Dizionario di eretici, dissidenti e inquisitori nel mondo mediterraneo
Edizioni CLORI | Firenze | ISBN 978-8894241600 | DOI 10.5281/zenodo.1309444
Lucio De Santi è stato un predicatore originario di Barletta, perseguitato per eresia nella Repubblica di Genova nel 1565.
Si dichiarava dottore, filosofo e teologo e vestiva l'abito domenicano. Nel 1565 predicò a Levanto, senza autorizzazione.
Le sue predicazioni includevano insegnamenti dottrinali controversi, tra cui la teoria del "triplice corpo di Cristo". Si trattava di una teoria risalente all'Alto Medioevo. secondo la quale il corpo di Cristo era triplice: quello nato dalla Vergine e risorto, quello presente sulla terra e quello deposto nel sepolcro. Tale dottrina, inizialmente proposta da Amalario di Metz, fu condannata nel Concilio di Quierzy nell’838, ma evidentemente sopravviveva in contesti marginali ancora nel XVI secolo. Oltre a predicare, aprì una scuola per giovani e bambini dove insegnava questioni teologiche. Il carisma e l'eloquenza di Lucio De Santi attirarono un certo seguito. La sua figura fu addirittura percepita da alcuni come quella di un novello San Paolo, mandato dal cielo, mentre altri lo consideravano un pericoloso eretico. Le sue narrazioni includevano racconti di straordinarie esperienze, come la partecipazione al concilio di Trento e la liberazione dalla prigionia turca da parte di navi spagnole, che sollevarono dubbi sulla loro veridicità.

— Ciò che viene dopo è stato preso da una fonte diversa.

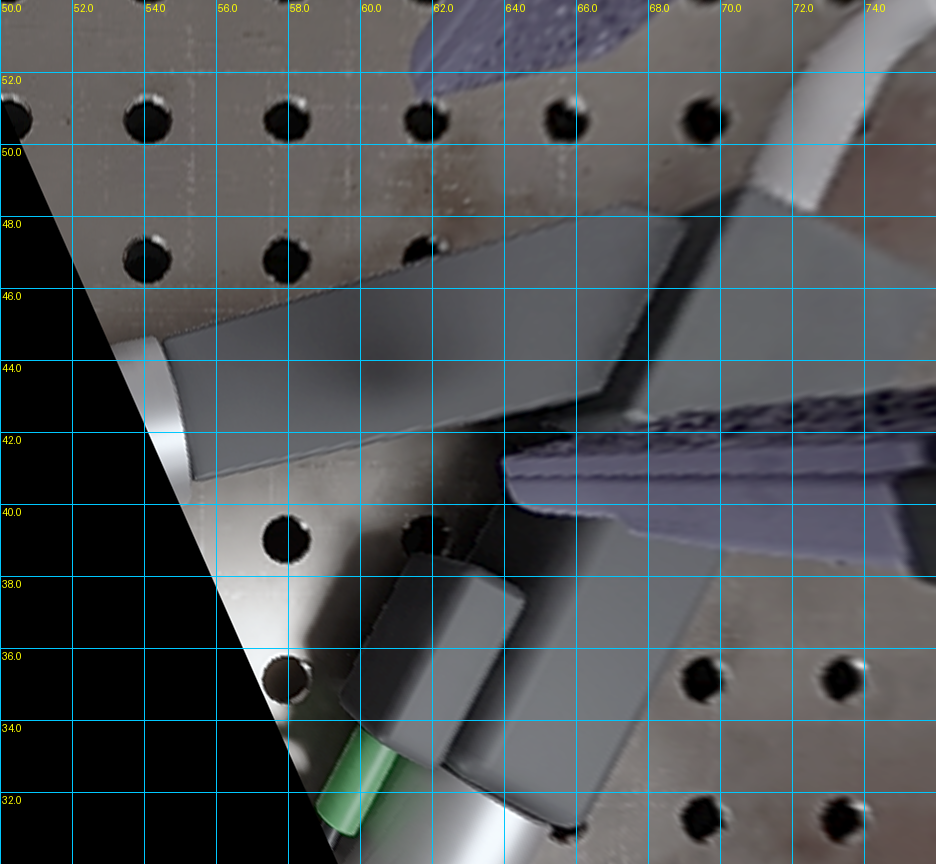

La denuncia contro Lucio De Santi giunse al Doge di Genova il 19 novembre 1565, per iniziativa di Santo Pigolo, che lo accusò di diffondere eresie e di turbare l’ordine religioso e sociale. Non si hanno ulteriori notizie sul seguito della vicenda.
Bibliografia
- Paolo Fontana, I confini della Repubblica e i confini della fede. Eresia e inquisizione nella Repubblica di Genova tra XVI e XVII secolo tra centro e periferia, in Controllare il territorio. Norme, corpi e conflitti tra medioevo e prima guerra mondiale, a cura di Livio Antonielli e Stefano Levati, Rubbettino, Soveria Mannelli (CZ) 2013, pp. 469-488.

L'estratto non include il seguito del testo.